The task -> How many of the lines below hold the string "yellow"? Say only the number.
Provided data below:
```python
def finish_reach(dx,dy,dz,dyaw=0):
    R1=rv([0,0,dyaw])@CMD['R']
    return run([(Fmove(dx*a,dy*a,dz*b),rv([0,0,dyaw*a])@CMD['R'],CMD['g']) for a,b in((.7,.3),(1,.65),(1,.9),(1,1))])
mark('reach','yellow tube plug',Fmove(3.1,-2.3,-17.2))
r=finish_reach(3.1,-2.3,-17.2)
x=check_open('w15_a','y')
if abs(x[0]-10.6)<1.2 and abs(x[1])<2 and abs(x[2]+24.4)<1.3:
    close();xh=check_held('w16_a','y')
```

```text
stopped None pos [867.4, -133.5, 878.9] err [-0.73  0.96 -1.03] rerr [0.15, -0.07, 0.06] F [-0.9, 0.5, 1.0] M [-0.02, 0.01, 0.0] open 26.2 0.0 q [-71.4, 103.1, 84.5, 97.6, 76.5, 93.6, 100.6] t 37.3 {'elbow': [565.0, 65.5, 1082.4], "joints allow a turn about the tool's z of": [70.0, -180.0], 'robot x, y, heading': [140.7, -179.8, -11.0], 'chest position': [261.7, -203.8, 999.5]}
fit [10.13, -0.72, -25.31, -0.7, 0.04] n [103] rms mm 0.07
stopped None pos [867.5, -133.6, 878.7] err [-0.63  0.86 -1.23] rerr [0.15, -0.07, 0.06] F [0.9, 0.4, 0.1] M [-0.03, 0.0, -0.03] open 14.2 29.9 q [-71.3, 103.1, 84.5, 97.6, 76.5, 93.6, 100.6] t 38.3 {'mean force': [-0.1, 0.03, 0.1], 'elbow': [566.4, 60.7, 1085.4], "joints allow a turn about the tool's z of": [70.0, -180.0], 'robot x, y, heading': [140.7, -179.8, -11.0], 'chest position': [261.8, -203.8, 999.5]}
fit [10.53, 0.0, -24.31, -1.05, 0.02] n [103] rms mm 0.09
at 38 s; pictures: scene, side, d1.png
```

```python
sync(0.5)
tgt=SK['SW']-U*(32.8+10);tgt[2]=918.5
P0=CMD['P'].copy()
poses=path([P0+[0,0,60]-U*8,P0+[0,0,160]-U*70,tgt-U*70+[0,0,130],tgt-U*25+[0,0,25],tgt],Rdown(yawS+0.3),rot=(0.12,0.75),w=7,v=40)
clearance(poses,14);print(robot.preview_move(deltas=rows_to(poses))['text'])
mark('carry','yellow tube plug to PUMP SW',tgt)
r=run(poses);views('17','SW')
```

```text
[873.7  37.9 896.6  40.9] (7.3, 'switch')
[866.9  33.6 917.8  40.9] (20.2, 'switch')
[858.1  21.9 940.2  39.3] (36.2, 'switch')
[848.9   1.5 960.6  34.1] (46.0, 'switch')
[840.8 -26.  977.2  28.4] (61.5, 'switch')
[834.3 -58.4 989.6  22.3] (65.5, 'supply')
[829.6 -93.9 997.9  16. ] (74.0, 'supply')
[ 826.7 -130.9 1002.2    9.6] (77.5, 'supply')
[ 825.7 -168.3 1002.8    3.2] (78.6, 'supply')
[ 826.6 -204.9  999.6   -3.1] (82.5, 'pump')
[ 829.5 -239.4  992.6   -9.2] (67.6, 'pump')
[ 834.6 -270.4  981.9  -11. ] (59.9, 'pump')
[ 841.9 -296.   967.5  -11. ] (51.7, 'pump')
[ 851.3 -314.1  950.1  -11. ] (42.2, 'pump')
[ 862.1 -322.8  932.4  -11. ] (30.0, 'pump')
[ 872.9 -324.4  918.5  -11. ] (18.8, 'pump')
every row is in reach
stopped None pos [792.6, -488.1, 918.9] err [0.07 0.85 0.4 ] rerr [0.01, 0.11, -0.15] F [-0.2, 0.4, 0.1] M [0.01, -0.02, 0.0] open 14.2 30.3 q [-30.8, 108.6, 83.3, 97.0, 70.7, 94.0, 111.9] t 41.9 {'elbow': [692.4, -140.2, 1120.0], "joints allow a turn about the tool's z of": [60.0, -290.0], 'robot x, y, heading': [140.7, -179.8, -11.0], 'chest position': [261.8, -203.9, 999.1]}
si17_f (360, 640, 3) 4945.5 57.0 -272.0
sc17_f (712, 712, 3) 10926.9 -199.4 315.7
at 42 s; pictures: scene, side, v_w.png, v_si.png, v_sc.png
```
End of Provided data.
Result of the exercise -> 2